CINE : LOFT
LOFT
Un film de Kiyoshi Kurosawa
Avec Miki Nakatani, Etsushi Toyokawa, Yumi Adachi
Durée : 1h51
Sortie le 3 janvier 2006
Jeune écrivain, Reiko ne parvient plus à trouver l'inspiration dans son appartement situé en plein Tokyo, son mal être allant jusqu'à la rendre physiquement malade. C'est pourquoi elle décide, encouragée par son éditeur, de partir s'isoler quelques temps dans une vieille maison en pleine forêt. Mais un homme mystérieux s'installe peu de temps après dans la demeure voisine, amenant avec lui un objet qui semble au premier abord être un cadavre. A la fois effrayée et intriguée, Reiko commence à l'espionner.
Loft partait pourtant d'un sujet en or suscitant son lot de fantasmes. Outre la présence du voisin dont les allées et venues suggèrent des activités secrètes et, qui sait, peut-être dangereuses, c'est surtout la cohabitation avec la momie qui éveille les phobies ancestrales les plus tenaces. La plupart du temps, le cadavre se tient à la fois caché puisque recouvert de tissus, et exposé puisque placé sur une table au beau milieu d'une pièce, une dualité qui confère à sa présence un caractère obsédant. Utilisant à bon escient le décor qui environne Reiko (Miki Nakatani) - une vieille maison en bois à l'occidentale, Kurosawa parvient à créer une réelle tension dans la première partie du film, exploitant la moindre zone d'ombre, le son le plus anodin ou encore le hors champ, un exercice auquel le cinéaste est parfaitement rôdé. L'atmosphère rappelle celle du fascinant Charisma, avec cette même lourdeur, cette même sensation d'isolement au milieu de la nature, cette même impression que quelque chose de terrible peut survenir à tout moment.
Sauf que cette fois-ci, Kiyoshi Kurosawa évacue toute réflexion philosophique et décide de rompre le ton au beau milieu du film en optant pour un mélange de genres des plus hasardeux.

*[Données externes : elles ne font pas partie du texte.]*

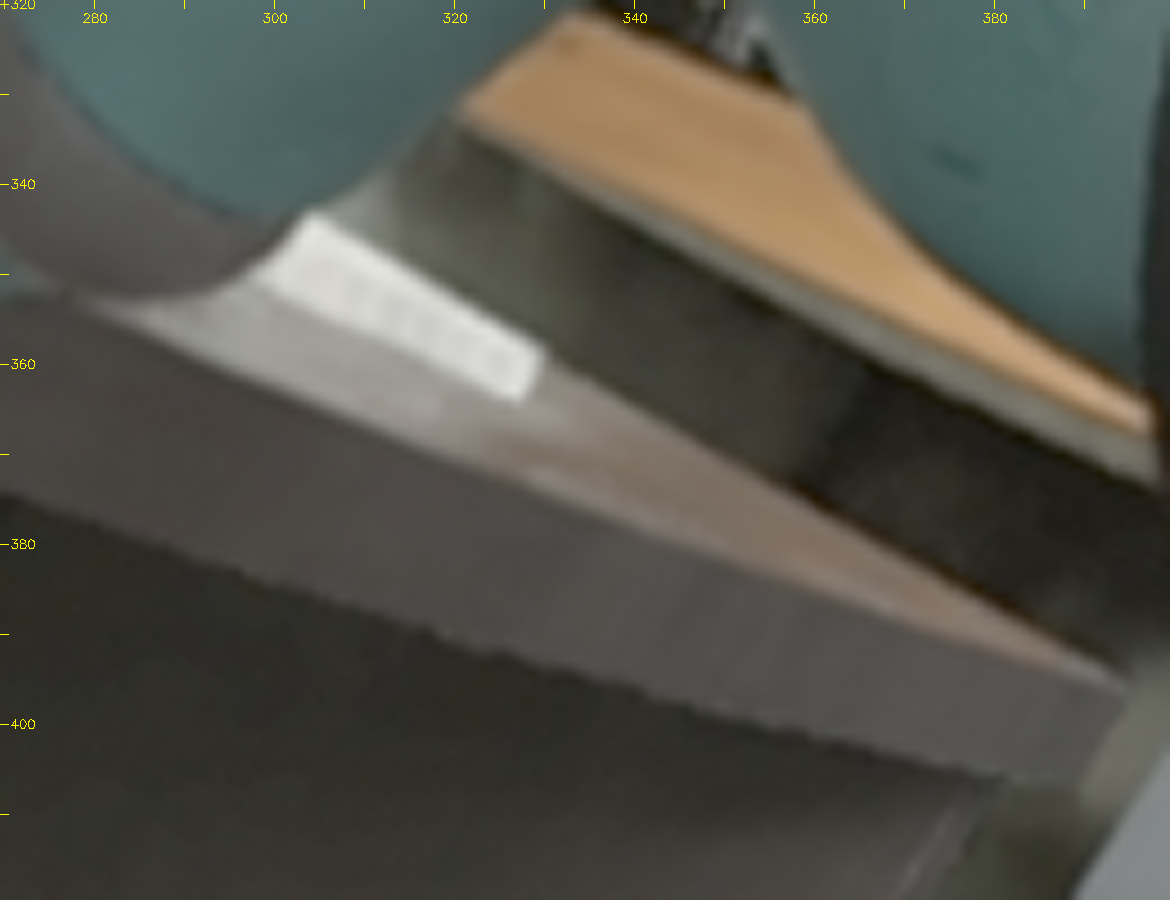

Succédant à la tension malsaine, le romantisme désuet fait soudainement son intrusion, mettant la momie sur la touche pendant une bonne partie du métrage. Le moins que l'on puisse dire est que, sur ce plan, le réalisateur surprend son monde. Mais malgré les efforts perceptibles de ses interprètes, l'histoire d'amour qui se retrouve balancée au premier plan sans qu'on l'ait vue venir arrive comme un cheveu sur la soupe et peine grandement à convaincre, et cela en dépit de l'humanité que le toujours excellent Etsushi Toyokawa (Love Letter, It's Only Talk) parvient à insuffler à son personnage.